La shame vibe de l’été
Alors l’été, parfois il fait bon se couper du monde à un moment, se reconnecter « avec soi » (combien d’auteurs ont fait fortune avec ce titre?), ou avec la nature (faire des câlins aux arbres tout ça). Mais cette année, c’est la coupe du monde qui m’a rattrapée. Et le monde aussi, surtout celui de la coupe. Enfin bref… Je déteste le foot. Non, je ne pense pas que ce « sport » transporte quelques valeurs qui soient – hormis celle du pognon et du nationalisme – non je ne me réjouis pas que les gens soient capables de se retrouver pour un tel événement – parce que ça signifie qu’ils en sont capables, de se mobiliser, mais pas pour tout, et surtout pas pour les causes moins fun… Vous l’avez compris je suis, à la base, une énervée du contre-foot. Alors qu’est ce qui s’est passé cet été ? Au lieu de me retrouver sur le bord d’une route déserte, à des milliers de kilomètres à la ronde d’une quelconque retransmission de la finale, agrippée à un peuplier en lui criant mon amour et mon désespoir en ce 15 juillet 2018… Je me suis faite emportée par la foule, qui s’élance, et qui danse, une folle farandole…etc. Enfin bref, j’ai fait l’anti-moi. C’est à ça que ça sert aussi l’été, puisque c’est une histoire, autant devenir ses propres personnages, et vivre des expériences hors du commun (qu’est ce qui faut pas dire pour se justifier d’avoir fait la beauf pour la finale de la coupe hein).
Le vent dans le dos
A coup de pédalier le long du fleuve, sentir la visière de sa casquette vrombir dans les descentes, avoir l’impression d’être en apesanteur dans des paysages lunaires, puis soudain sentir frémir les feuilles et les écailles des immenses peupliers – ceux-là mêmes qui auraient dû me couper du monde quelques jours plus tôt – qui la bordent. La Loire.
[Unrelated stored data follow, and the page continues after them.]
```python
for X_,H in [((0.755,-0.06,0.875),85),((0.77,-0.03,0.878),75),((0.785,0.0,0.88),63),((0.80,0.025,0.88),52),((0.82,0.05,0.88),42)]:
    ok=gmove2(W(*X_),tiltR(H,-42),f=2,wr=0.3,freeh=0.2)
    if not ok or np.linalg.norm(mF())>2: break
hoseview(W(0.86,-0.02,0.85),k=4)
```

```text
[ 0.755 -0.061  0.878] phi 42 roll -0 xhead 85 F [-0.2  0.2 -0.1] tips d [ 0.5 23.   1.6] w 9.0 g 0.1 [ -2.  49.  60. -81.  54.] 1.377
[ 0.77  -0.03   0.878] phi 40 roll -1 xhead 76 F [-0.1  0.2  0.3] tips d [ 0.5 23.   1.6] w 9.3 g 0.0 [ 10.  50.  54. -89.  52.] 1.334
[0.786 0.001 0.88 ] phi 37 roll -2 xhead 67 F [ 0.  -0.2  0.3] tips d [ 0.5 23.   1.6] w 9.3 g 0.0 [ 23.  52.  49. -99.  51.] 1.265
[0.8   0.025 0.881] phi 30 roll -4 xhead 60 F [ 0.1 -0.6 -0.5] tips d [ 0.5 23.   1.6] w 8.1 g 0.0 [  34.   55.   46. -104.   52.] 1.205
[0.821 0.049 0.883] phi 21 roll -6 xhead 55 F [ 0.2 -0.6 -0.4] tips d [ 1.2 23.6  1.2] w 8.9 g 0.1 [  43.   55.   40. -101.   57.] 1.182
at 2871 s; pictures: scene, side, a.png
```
D’une folle nuit nantaise, à une éclipse de lune près d’Angers, 120km avalés entre verdure, sable et villages de pierre, entre filles, en duo. Le vélo, c’est la liberté. Debout sur ses pédales on pourrait presque crier « Je suis la reine du monde » (on l’a peut-être d’ailleurs fait). La sensation de vitesse, même dans la canicule du siècle, te dégote une sensation de frais depuis la glisse, qui se faufile sous ton t-shirt trempé de sueur, le long de l’échine. Que c’est bon. L’envie et la curiosité de découvrir ce qui va surgir au prochain virage, quel paysage t’attend plus loin… La Loire c’est l’aventure.
Et d’aller du point A au point B, c’est satisfaisant. Et quand c’est à vélo – comprendre, avec prouesse sportive d’exception – c’est carrément gratifiant. Finalement, la Loire à vélo ç’aura été mon transsibérien à moi, puisque j’ai parcouru une région du monde que je ne connaissais pas, avec la même hâte de regarder par la fenêtre ce qui s’y profilait. De la douceur nocturne des tanins des vins d’Anjou à celle du café matinal mêlé à l’étrange consistance de la confiture de rhubarbe, les fragrances de la région nous ont raccompagnées jusqu’à Paris, où une fois n’est pas coutume, nous avons échappé à la tuile de l’été, celle qui guette ou s’abat sur les vacanciers : la panne générale à Montparnasse. C’est nous qui avions les sceptres. Nous, on avait choisi Austerlitz, gare qui a toujours été synonyme de bons souvenirs, malgré la glauquitude de l’endroit.
Sprint final à la mer
Avant la retraite sous les pommiers de Normandie et sous l’égide du cocon parental, un dernier saut de biches à Bordeaux, pour les copines, le vin blanc et les huitres puis Palavas-les-flots, à peu près pour les mêmes raisons. Et les nuits interminables, puisqu’il faut bien que quelqu’un se charge de refaire le monde. Pendant tous ce mois de juillet, je suis restée dans le même bain bouillonnant à 35 degrés moyenne basse, avec quelques pointes, ascenseurs émotionnels obligent. Chaque jour, jusqu’au bout du bout du dernier rayon, de la dernière onde de lumière, puis de la dernière vague de son, pour pouvoir toucher du bout du doigt la première. Shanghai est bien loin.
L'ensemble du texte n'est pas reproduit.